Ralph Wood, a native of East Texas, received his B.A. in English from Texas A&M University at Commerce in 1963, an M.A. in English from Texas A&M University at Commerce in 1965, an M.A. in English from the University of Chicago in 1968, and a Ph.D. in English from the University of Chicago in 1975. He has taught at Wake Forest University, Samford University, and Baylor University, where he has been University Professor of Theology and Literature since 1998.

Professor Wood is certainly one of the most distinguished scholars of the theological interpretation of literature working in the United States today, and his eminence in this field makes him a perfect choice for the Mary Ann Remick Senior Visiting Fellowship. He is the author of several books, including Flannery O’Connor and the Christ-Haunted South (Eerdmans, 2004); The Gospel According to Tolkien (Westminster John Knox Press, 2003); and The Comedy of Redemption: Christian Faith and Comic Vision in Four American Novelists (Flannery O’Connor, Walker Percy, John Updike, and Peter De Vries) (University of Notre Dame Press, 1988).

Among the scores of articles Professor Wood has written are “How the Church Became Invisible: A Christian Reading of American Literary Tradition,” (with Stanley Hauerwas), published in the journal Religion and Literature in 2006; “Following the Many Roads of Recent Tolkien Scholarship” [a review essay on six related books], published in the journal Christianity and Literature in 2005; and “Conflict and Convergence on Fundamental Matters in C.S. Lewis and J.R.R. Tolkien,” published in the journal Renascence in 2003.

Among the many distinguished lectures Professor Wood has delivered are, most recently, the Quentin MacLaurin Lectures at the University of Minnesota in November 2006, and The Inaugural J.J. Quinn, S.J. Memorial Lecture in Catholic Intellectual Tradition at Scranton University in April of 2005. 

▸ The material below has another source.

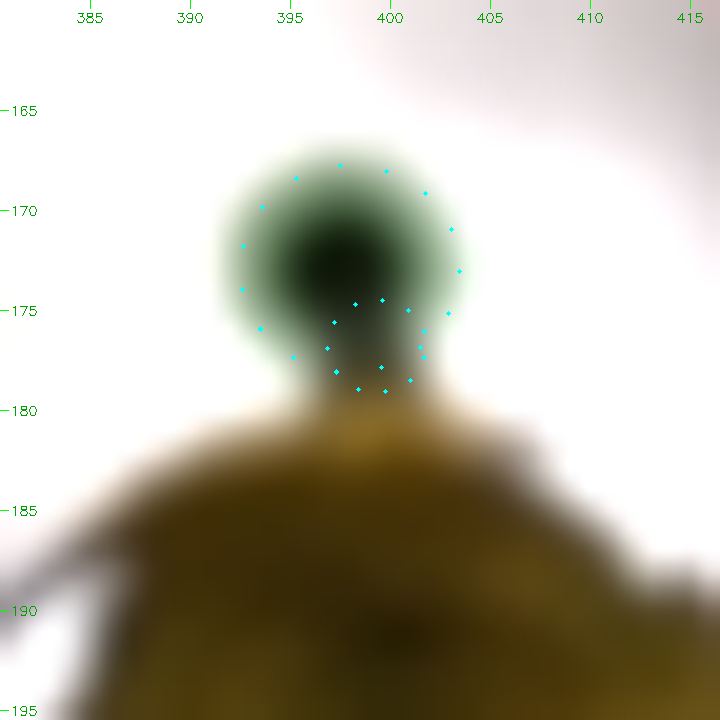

During his fellowship year Professor Wood aims to work on the first scholarly book devoted entirely to the aesthetics of G.K. Chesterton, and specifically Chesterton’s understanding of the imagination in its moral and theological implications. His research will boil down to the central question: How did Chesterton’s Christian convictions inform both his literary theory and his literary work?